John Bennett/ February 28, 2020/ Development, Leadership

Imagine the complexity of a highway…all of the roads that feed into it, as well as the roads that the single highway feeds. That same complexity is true for bus systems, subways, and air traffic systems. Beyond transportation, there are countless other examples of these complex systems — healthcare, food, water, electricity, information (the internet) and even diseases. Not only does each part play an important role, it is also related in one or more ways to other parts of the system. Our personal networks are the same. 

The connections we make, and the relationships we buildare part of a system of connectivity. It is not onlyimportant who you know, but also critically important who they are connected to. If your network is only a few people whose network is also only a few people, your connectivity cannot flourish. With whom are you connected? What is the strength of those connections? Who are those connections networking with? In other words, what is your social capital?

Here is an exercise, or 10 steps you can take, to build, maintain, grow and use your relational connections—your network:

  1. Draw 4 concentric circles (similar to that of a target). This is your network, your relationships. Please your name in the center. 
  2. Make a list of the people you have the closest connections or relationships with. This may include friends, family members, work colleagues, etc. You may have a few or several—try to stay focused on the top 5-8. These are enduring relationships with depth and strength.
  3. Place those names in the first ring of your target. These are your core relationships.
  4. Make a second list that includes relationships with whom you are close, yet not as close as in the first list. This may also include family members, work colleagues, and friends. And, the list is likely to be larger than the first list—perhaps 10-25.
  5. Place these names in the second ring of your target.

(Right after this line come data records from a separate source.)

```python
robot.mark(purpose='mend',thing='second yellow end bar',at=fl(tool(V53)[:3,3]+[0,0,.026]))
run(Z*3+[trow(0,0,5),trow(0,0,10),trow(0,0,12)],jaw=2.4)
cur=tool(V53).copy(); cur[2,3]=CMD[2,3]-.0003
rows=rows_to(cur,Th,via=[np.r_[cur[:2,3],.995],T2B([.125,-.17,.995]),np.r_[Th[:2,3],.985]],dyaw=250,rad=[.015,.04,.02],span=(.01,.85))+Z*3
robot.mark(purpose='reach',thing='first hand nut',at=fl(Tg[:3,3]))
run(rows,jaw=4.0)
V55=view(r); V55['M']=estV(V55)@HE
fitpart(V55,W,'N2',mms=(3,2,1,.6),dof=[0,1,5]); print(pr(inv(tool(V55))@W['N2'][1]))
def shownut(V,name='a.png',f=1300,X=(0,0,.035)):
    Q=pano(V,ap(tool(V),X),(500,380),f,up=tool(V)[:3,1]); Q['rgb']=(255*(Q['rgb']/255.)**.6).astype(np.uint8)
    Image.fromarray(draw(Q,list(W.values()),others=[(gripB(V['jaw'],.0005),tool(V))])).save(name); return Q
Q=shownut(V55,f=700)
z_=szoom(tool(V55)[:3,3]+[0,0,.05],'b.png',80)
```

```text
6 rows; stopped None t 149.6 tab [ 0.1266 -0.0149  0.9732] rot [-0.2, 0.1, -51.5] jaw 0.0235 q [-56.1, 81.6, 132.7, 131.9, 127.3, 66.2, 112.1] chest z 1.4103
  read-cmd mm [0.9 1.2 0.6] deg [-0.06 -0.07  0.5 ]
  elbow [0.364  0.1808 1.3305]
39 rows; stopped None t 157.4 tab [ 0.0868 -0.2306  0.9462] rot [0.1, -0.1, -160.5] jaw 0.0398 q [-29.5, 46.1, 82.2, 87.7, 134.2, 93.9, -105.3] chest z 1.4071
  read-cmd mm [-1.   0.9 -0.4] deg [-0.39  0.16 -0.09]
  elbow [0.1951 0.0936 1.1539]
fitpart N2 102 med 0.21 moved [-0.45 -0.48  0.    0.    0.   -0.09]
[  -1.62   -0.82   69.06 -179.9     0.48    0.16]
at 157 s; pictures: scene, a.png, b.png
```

These are your important relationships
  6. Make a third list of people you would like to add to your network or with whom you would like to build a stronger relationship
  7. Place these names in the third ring of your target. 
  8. Consider this: Are the relationships where you would like them to be? Perhaps you want to move someone to the core (or into the second or third ring). Or, you might want to move someone to your network. If so, move their names in a way (circle, bold, underline) that you will notice the change.
  9. Make a fourth list of people you would like to meet or with whom you would like to build a relationship
  10. Finally, consider this: Who do you know and have a relationship with (first or second ring) that can help connect you, or help you to build a relationship with those in your third ring? What’s in it for the person you want to build the relationship? How will you ask for their help? What’s in it for them?

As you put this exercise into practice, I recommend that you help others build their relationships and connections as well. I’m interested in your thoughts, so please leave your comments below. 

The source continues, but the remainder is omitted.